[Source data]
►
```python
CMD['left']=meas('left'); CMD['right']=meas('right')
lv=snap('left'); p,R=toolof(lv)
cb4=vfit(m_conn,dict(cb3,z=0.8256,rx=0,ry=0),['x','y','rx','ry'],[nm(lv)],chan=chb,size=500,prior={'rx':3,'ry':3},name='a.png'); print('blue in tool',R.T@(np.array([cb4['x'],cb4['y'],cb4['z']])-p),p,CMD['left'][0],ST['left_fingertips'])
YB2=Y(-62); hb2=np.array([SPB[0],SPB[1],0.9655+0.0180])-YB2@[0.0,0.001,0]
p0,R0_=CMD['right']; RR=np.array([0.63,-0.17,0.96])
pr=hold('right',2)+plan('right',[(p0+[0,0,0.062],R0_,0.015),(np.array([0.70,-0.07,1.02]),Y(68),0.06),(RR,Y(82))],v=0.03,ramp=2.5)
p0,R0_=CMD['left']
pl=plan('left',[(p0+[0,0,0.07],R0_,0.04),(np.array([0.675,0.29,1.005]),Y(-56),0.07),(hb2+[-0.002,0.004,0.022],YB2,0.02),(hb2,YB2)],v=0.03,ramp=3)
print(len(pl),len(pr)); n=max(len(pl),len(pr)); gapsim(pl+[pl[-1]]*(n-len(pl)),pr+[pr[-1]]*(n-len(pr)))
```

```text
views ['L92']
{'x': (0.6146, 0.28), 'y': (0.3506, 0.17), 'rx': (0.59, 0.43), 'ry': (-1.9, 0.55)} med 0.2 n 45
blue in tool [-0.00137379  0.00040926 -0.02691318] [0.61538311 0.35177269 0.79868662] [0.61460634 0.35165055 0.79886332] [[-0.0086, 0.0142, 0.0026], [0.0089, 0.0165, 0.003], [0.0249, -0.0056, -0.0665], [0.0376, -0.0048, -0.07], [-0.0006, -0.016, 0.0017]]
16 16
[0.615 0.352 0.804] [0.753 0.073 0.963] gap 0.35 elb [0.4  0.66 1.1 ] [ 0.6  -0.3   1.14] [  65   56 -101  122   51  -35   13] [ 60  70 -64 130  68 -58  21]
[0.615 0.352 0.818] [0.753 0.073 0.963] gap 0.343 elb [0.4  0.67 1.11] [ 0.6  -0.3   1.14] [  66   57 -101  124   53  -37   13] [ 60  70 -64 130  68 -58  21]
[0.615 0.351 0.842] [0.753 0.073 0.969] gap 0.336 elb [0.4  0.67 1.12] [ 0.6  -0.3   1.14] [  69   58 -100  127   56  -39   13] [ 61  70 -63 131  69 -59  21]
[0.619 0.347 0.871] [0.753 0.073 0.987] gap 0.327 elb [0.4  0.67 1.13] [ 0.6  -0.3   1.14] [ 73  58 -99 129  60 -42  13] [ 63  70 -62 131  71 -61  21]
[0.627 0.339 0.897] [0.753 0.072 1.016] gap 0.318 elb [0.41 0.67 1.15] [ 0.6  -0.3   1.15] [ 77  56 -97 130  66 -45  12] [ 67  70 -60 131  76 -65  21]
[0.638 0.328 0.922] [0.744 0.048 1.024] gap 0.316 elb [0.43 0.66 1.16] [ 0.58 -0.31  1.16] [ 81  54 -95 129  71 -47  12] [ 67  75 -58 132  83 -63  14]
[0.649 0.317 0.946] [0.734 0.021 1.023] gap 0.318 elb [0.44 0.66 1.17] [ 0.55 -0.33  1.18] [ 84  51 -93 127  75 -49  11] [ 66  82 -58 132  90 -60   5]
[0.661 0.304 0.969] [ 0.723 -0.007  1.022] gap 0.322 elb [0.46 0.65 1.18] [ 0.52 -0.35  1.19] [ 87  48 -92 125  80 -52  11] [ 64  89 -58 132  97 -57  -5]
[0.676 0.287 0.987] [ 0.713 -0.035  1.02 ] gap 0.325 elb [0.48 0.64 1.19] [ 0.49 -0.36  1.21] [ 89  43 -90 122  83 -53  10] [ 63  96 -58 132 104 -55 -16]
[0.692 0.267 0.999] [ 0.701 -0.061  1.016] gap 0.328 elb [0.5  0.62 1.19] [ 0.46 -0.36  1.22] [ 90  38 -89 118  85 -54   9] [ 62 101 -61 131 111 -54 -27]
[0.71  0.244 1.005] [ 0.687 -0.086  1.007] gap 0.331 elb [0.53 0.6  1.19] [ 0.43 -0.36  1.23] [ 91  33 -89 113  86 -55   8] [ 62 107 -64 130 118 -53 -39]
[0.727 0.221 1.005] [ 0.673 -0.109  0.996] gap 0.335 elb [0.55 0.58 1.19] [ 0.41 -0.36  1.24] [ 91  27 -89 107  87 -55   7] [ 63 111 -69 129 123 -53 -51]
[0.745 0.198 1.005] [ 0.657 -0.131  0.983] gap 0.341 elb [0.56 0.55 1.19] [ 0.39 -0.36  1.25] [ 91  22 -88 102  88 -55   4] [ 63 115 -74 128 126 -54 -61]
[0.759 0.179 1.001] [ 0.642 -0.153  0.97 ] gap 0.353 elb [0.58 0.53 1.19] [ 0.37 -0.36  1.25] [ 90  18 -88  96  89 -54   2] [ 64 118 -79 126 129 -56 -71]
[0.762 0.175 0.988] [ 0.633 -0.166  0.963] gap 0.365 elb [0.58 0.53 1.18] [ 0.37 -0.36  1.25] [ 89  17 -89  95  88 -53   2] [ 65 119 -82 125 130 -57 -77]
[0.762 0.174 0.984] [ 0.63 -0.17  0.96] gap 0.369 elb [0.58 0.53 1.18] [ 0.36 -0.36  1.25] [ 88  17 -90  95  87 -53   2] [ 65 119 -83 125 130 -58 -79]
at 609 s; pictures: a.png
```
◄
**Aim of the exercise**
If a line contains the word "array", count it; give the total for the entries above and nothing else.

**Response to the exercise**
5